Along with royal jelly and venom, beeswax is manufactured by honey bees themselves. Honey, propolis and pollen are botanical in origin and are collected and processed by the bees rather than being produced. Worker bees have 4 pairs of wax glands on the undersides of their abdomens that produce wax in great quantity. Beeswax is produced by worker bees about 14 days old and worked into intricate complex double-sided hexagonal comb nest architectures that has allowed all the members of the true honey bee genus Apis to become the pre-eminent floral foragers of the insect world. Beeswax was probably a major factor in their evolution to the pinnacle of the eusocial insects. Beeswax is extremely valuable to bees because much nectar and / or honey is “forfeited”, that is lost as potential food and converted into structural material from the colony’s annual energy budget to produce the wax combs. For this reason, beeswax is removed, reshaped, molded and used over and over again within the nest. The combs are literally the nursery, walls, storage pantry, home, pharmacy and dance floor for the colony’s myriad of occupants.

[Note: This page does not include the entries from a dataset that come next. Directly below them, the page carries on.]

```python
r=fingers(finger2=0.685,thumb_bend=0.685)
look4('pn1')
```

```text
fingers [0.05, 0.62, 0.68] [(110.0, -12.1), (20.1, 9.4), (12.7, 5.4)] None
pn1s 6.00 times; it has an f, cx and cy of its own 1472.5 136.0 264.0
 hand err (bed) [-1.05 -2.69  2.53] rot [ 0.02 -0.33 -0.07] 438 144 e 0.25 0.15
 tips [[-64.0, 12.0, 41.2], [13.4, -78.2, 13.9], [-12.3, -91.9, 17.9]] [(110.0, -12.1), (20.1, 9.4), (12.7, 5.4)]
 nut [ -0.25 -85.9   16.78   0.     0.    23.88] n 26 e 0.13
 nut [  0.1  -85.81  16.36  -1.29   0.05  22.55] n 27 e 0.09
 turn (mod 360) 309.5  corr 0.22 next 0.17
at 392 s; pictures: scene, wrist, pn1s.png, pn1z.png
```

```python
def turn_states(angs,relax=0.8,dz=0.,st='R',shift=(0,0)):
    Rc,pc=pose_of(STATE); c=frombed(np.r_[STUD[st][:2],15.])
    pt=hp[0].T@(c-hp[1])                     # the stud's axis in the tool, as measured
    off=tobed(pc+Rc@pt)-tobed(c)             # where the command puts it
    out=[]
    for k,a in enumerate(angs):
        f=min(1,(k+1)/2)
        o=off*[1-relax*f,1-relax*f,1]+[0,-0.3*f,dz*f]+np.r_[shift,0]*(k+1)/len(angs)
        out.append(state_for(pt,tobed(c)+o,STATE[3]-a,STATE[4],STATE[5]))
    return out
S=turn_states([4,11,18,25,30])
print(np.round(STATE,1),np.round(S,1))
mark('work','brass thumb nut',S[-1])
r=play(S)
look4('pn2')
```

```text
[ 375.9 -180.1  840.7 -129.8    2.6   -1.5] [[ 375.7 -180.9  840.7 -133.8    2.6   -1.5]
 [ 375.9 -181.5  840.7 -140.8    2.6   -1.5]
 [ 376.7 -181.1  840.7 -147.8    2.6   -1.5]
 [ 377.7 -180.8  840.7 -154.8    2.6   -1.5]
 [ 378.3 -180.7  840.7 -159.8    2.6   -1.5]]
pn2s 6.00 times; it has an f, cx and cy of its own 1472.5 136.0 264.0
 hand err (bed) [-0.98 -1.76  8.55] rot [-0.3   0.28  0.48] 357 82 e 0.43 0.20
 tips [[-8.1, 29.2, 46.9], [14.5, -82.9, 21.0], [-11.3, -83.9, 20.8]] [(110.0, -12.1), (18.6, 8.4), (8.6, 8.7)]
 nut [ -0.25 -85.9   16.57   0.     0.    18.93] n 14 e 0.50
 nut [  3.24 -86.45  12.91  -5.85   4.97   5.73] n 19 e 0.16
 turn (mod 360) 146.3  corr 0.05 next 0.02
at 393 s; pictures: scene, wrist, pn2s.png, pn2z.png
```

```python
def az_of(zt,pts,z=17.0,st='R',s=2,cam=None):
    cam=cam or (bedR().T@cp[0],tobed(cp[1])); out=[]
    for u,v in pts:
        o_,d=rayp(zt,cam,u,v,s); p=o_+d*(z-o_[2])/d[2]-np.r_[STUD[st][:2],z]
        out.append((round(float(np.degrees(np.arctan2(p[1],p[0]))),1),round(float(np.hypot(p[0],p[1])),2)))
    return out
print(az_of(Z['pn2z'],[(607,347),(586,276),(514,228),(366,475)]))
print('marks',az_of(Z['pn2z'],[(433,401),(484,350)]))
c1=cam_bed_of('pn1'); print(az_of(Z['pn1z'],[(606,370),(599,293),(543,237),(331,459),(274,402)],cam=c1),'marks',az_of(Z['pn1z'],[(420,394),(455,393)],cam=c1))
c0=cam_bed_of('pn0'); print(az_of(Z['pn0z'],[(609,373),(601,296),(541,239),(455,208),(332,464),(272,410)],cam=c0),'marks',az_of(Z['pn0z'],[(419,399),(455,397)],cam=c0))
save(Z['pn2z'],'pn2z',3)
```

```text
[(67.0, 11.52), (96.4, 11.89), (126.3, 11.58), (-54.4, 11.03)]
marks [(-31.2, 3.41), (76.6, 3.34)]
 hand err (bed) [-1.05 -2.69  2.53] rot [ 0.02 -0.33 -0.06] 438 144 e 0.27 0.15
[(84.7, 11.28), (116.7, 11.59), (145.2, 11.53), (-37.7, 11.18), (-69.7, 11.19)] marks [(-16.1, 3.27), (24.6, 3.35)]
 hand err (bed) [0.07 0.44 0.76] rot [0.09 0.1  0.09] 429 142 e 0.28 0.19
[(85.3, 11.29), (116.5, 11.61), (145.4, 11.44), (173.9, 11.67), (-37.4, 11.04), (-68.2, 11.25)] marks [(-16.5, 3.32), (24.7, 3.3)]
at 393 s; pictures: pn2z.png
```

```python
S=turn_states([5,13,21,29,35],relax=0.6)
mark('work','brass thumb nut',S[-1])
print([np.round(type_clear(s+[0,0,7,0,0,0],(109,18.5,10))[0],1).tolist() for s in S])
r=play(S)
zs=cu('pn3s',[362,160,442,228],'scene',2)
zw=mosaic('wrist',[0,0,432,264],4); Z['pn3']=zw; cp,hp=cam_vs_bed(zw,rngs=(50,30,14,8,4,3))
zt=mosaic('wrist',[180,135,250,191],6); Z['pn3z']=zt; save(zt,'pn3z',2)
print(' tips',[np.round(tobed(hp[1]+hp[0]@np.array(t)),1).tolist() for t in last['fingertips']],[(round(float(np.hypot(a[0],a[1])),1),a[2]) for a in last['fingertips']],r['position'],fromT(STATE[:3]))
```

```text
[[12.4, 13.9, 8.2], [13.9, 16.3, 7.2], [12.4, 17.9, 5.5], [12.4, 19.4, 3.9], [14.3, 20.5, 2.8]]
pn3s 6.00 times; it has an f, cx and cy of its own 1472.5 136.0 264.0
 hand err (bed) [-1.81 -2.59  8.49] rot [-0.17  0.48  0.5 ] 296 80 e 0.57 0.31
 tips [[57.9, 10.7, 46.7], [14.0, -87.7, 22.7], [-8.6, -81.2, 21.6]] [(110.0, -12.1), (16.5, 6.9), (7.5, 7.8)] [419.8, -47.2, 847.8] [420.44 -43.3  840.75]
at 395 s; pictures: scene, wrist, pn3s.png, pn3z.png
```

As a Bee Balm maker, I use beeswax as my “carrier”. Beeswax can physically include in its structure other remedies – herbs, essential oils, extracts, and propolis.
Beeswax has several attributes. It will not become rancid, it is not a skin irritant, and acts to stabilize other componants. Unlike natural fats and oils, beeswax does not dry out in time. There is a certain romance that is connected with the use of beeswax as well as the knowledge that beeswax is a special commodity that has always commanded a high price.
Beeswax is not one material, but a mixture of many long-chain molecules: there are about 300 components in beeswax, the most common of which makes up only eight percent of the wax. It is therefore a complicated substance that clearly will be impossible to synthesize or duplicate.
In Apitherapy, we use beeswax for its unique low-antiinflammatory, emollient, and antiviral properties.